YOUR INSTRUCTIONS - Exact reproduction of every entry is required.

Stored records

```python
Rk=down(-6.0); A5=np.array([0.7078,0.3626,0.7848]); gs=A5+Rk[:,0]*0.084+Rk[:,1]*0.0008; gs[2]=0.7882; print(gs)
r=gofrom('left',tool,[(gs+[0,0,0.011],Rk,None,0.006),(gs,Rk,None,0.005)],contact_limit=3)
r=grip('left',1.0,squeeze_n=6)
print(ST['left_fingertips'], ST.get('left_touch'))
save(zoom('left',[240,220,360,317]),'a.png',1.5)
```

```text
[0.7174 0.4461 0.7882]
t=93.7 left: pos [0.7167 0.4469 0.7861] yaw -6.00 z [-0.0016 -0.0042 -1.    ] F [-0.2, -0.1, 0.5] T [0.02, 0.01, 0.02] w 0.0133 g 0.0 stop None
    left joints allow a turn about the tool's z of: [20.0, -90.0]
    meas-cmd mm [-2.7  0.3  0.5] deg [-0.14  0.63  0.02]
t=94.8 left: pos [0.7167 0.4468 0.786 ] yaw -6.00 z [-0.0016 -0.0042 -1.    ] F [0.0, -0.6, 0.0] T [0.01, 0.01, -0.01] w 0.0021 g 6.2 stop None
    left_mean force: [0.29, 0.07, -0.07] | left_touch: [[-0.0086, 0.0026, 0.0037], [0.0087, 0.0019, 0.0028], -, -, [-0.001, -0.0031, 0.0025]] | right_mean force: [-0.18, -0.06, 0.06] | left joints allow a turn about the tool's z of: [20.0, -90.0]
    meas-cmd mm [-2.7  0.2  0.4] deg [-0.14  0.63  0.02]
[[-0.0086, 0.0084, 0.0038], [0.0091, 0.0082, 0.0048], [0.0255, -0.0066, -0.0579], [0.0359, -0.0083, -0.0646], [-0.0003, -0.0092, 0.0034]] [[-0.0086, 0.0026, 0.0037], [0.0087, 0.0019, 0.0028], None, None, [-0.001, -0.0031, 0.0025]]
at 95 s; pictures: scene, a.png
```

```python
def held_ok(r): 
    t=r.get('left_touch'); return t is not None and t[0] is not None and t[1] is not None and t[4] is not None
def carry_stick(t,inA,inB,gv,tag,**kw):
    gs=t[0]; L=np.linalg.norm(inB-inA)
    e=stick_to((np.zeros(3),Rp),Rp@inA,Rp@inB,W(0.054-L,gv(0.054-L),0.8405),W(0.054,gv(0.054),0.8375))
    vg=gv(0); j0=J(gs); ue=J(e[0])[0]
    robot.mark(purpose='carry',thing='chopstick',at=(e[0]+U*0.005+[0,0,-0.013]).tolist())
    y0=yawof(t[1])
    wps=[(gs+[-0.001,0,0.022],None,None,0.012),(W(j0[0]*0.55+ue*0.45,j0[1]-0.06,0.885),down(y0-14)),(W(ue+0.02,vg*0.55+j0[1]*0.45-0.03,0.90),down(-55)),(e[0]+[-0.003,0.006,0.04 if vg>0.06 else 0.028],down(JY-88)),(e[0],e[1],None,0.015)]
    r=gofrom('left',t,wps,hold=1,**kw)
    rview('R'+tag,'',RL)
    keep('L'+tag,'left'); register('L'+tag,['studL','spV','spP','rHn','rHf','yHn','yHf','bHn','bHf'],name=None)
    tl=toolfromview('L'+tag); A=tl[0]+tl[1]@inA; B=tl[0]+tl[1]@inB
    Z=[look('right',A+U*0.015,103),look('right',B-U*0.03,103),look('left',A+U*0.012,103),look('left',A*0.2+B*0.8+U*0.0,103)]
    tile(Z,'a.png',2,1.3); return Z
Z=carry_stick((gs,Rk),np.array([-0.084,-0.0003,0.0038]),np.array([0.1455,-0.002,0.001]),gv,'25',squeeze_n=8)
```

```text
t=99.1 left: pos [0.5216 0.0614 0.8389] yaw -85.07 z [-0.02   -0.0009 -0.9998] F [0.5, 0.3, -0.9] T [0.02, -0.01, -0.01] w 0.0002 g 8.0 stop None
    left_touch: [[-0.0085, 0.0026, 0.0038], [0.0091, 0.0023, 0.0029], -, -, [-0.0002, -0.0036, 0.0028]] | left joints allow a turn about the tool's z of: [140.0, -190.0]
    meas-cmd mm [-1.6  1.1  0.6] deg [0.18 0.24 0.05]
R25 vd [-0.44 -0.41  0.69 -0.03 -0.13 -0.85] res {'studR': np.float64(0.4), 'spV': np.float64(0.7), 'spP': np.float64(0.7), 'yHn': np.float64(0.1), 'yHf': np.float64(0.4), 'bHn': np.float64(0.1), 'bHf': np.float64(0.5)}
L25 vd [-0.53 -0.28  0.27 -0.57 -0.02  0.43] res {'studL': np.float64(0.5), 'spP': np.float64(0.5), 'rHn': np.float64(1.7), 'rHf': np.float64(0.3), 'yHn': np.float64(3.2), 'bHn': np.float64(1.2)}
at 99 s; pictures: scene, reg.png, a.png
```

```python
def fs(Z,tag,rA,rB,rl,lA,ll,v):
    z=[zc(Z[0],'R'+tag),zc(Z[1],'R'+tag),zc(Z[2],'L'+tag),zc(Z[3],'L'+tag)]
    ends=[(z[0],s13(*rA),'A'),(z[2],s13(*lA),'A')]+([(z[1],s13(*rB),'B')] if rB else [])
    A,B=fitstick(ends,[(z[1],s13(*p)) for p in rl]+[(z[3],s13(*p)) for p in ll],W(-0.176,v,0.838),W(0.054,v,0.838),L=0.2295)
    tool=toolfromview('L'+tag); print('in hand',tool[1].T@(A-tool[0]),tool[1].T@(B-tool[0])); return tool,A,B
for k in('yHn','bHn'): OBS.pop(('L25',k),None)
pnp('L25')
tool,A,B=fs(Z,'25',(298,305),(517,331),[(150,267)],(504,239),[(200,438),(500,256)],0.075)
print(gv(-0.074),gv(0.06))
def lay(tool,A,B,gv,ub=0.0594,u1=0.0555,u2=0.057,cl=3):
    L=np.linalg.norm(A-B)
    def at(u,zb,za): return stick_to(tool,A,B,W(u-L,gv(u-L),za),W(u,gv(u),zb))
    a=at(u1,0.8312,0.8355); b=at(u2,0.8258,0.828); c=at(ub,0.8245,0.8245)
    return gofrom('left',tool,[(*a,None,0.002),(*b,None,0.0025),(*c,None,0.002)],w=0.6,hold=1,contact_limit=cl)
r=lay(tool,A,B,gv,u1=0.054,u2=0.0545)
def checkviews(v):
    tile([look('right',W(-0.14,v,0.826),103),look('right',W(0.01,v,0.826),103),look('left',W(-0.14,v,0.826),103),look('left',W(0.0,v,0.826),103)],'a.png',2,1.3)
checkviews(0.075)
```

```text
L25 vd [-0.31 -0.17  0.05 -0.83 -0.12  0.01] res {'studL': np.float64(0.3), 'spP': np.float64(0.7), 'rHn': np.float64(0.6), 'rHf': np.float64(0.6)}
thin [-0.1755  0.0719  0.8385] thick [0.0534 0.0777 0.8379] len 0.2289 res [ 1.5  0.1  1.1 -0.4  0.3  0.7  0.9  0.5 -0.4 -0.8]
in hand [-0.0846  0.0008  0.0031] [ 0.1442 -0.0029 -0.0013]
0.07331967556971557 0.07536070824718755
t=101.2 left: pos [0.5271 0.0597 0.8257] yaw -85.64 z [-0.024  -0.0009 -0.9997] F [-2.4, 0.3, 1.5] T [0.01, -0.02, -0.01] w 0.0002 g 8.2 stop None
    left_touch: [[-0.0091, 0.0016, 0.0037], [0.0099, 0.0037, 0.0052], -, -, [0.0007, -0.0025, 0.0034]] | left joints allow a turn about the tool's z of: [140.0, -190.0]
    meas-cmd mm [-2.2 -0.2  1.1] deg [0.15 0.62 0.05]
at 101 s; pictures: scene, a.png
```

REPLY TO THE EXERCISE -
```python
Rk=down(-6.0); A5=np.array([0.7078,0.3626,0.7848]); gs=A5+Rk[:,0]*0.084+Rk[:,1]*0.0008; gs[2]=0.7882; print(gs)
r=gofrom('left',tool,[(gs+[0,0,0.011],Rk,None,0.006),(gs,Rk,None,0.005)],contact_limit=3)
r=grip('left',1.0,squeeze_n=6)
print(ST['left_fingertips'], ST.get('left_touch'))
save(zoom('left',[240,220,360,317]),'a.png',1.5)
```

```text
[0.7174 0.4461 0.7882]
t=93.7 left: pos [0.7167 0.4469 0.7861] yaw -6.00 z [-0.0016 -0.0042 -1.    ] F [-0.2, -0.1, 0.5] T [0.02, 0.01, 0.02] w 0.0133 g 0.0 stop None
    left joints allow a turn about the tool's z of: [20.0, -90.0]
    meas-cmd mm [-2.7  0.3  0.5] deg [-0.14  0.63  0.02]
t=94.8 left: pos [0.7167 0.4468 0.786 ] yaw -6.00 z [-0.0016 -0.0042 -1.    ] F [0.0, -0.6, 0.0] T [0.01, 0.01, -0.01] w 0.0021 g 6.2 stop None
    left_mean force: [0.29, 0.07, -0.07] | left_touch: [[-0.0086, 0.0026, 0.0037], [0.0087, 0.0019, 0.0028], -, -, [-0.001, -0.0031, 0.0025]] | right_mean force: [-0.18, -0.06, 0.06] | left joints allow a turn about the tool's z of: [20.0, -90.0]
    meas-cmd mm [-2.7  0.2  0.4] deg [-0.14  0.63  0.02]
[[-0.0086, 0.0084, 0.0038], [0.0091, 0.0082, 0.0048], [0.0255, -0.0066, -0.0579], [0.0359, -0.0083, -0.0646], [-0.0003, -0.0092, 0.0034]] [[-0.0086, 0.0026, 0.0037], [0.0087, 0.0019, 0.0028], None, None, [-0.001, -0.0031, 0.0025]]
at 95 s; pictures: scene, a.png
```

```python
def held_ok(r): 
    t=r.get('left_touch'); return t is not None and t[0] is not None and t[1] is not None and t[4] is not None
def carry_stick(t,inA,inB,gv,tag,**kw):
    gs=t[0]; L=np.linalg.norm(inB-inA)
    e=stick_to((np.zeros(3),Rp),Rp@inA,Rp@inB,W(0.054-L,gv(0.054-L),0.8405),W(0.054,gv(0.054),0.8375))
    vg=gv(0); j0=J(gs); ue=J(e[0])[0]
    robot.mark(purpose='carry',thing='chopstick',at=(e[0]+U*0.005+[0,0,-0.013]).tolist())
    y0=yawof(t[1])
    wps=[(gs+[-0.001,0,0.022],None,None,0.012),(W(j0[0]*0.55+ue*0.45,j0[1]-0.06,0.885),down(y0-14)),(W(ue+0.02,vg*0.55+j0[1]*0.45-0.03,0.90),down(-55)),(e[0]+[-0.003,0.006,0.04 if vg>0.06 else 0.028],down(JY-88)),(e[0],e[1],None,0.015)]
    r=gofrom('left',t,wps,hold=1,**kw)
    rview('R'+tag,'',RL)
    keep('L'+tag,'left'); register('L'+tag,['studL','spV','spP','rHn','rHf','yHn','yHf','bHn','bHf'],name=None)
    tl=toolfromview('L'+tag); A=tl[0]+tl[1]@inA; B=tl[0]+tl[1]@inB
    Z=[look('right',A+U*0.015,103),look('right',B-U*0.03,103),look('left',A+U*0.012,103),look('left',A*0.2+B*0.8+U*0.0,103)]
    tile(Z,'a.png',2,1.3); return Z
Z=carry_stick((gs,Rk),np.array([-0.084,-0.0003,0.0038]),np.array([0.1455,-0.002,0.001]),gv,'25',squeeze_n=8)
```

```text
t=99.1 left: pos [0.5216 0.0614 0.8389] yaw -85.07 z [-0.02   -0.0009 -0.9998] F [0.5, 0.3, -0.9] T [0.02, -0.01, -0.01] w 0.0002 g 8.0 stop None
    left_touch: [[-0.0085, 0.0026, 0.0038], [0.0091, 0.0023, 0.0029], -, -, [-0.0002, -0.0036, 0.0028]] | left joints allow a turn about the tool's z of: [140.0, -190.0]
    meas-cmd mm [-1.6  1.1  0.6] deg [0.18 0.24 0.05]
R25 vd [-0.44 -0.41  0.69 -0.03 -0.13 -0.85] res {'studR': np.float64(0.4), 'spV': np.float64(0.7), 'spP': np.float64(0.7), 'yHn': np.float64(0.1), 'yHf': np.float64(0.4), 'bHn': np.float64(0.1), 'bHf': np.float64(0.5)}
L25 vd [-0.53 -0.28  0.27 -0.57 -0.02  0.43] res {'studL': np.float64(0.5), 'spP': np.float64(0.5), 'rHn': np.float64(1.7), 'rHf': np.float64(0.3), 'yHn': np.float64(3.2), 'bHn': np.float64(1.2)}
at 99 s; pictures: scene, reg.png, a.png
```

```python
def fs(Z,tag,rA,rB,rl,lA,ll,v):
    z=[zc(Z[0],'R'+tag),zc(Z[1],'R'+tag),zc(Z[2],'L'+tag),zc(Z[3],'L'+tag)]
    ends=[(z[0],s13(*rA),'A'),(z[2],s13(*lA),'A')]+([(z[1],s13(*rB),'B')] if rB else [])
    A,B=fitstick(ends,[(z[1],s13(*p)) for p in rl]+[(z[3],s13(*p)) for p in ll],W(-0.176,v,0.838),W(0.054,v,0.838),L=0.2295)
    tool=toolfromview('L'+tag); print('in hand',tool[1].T@(A-tool[0]),tool[1].T@(B-tool[0])); return tool,A,B
for k in('yHn','bHn'): OBS.pop(('L25',k),None)
pnp('L25')
tool,A,B=fs(Z,'25',(298,305),(517,331),[(150,267)],(504,239),[(200,438),(500,256)],0.075)
print(gv(-0.074),gv(0.06))
def lay(tool,A,B,gv,ub=0.0594,u1=0.0555,u2=0.057,cl=3):
    L=np.linalg.norm(A-B)
    def at(u,zb,za): return stick_to(tool,A,B,W(u-L,gv(u-L),za),W(u,gv(u),zb))
    a=at(u1,0.8312,0.8355); b=at(u2,0.8258,0.828); c=at(ub,0.8245,0.8245)
    return gofrom('left',tool,[(*a,None,0.002),(*b,None,0.0025),(*c,None,0.002)],w=0.6,hold=1,contact_limit=cl)
r=lay(tool,A,B,gv,u1=0.054,u2=0.0545)
def checkviews(v):
    tile([look('right',W(-0.14,v,0.826),103),look('right',W(0.01,v,0.826),103),look('left',W(-0.14,v,0.826),103),look('left',W(0.0,v,0.826),103)],'a.png',2,1.3)
checkviews(0.075)
```

```text
L25 vd [-0.31 -0.17  0.05 -0.83 -0.12  0.01] res {'studL': np.float64(0.3), 'spP': np.float64(0.7), 'rHn': np.float64(0.6), 'rHf': np.float64(0.6)}
thin [-0.1755  0.0719  0.8385] thick [0.0534 0.0777 0.8379] len 0.2289 res [ 1.5  0.1  1.1 -0.4  0.3  0.7  0.9  0.5 -0.4 -0.8]
in hand [-0.0846  0.0008  0.0031] [ 0.1442 -0.0029 -0.0013]
0.07331967556971557 0.07536070824718755
t=101.2 left: pos [0.5271 0.0597 0.8257] yaw -85.64 z [-0.024  -0.0009 -0.9997] F [-2.4, 0.3, 1.5] T [0.01, -0.02, -0.01] w 0.0002 g 8.2 stop None
    left_touch: [[-0.0091, 0.0016, 0.0037], [0.0099, 0.0037, 0.0052], -, -, [0.0007, -0.0025, 0.0034]] | left joints allow a turn about the tool's z of: [140.0, -190.0]
    meas-cmd mm [-2.2 -0.2  1.1] deg [0.15 0.62 0.05]
at 101 s; pictures: scene, a.png
```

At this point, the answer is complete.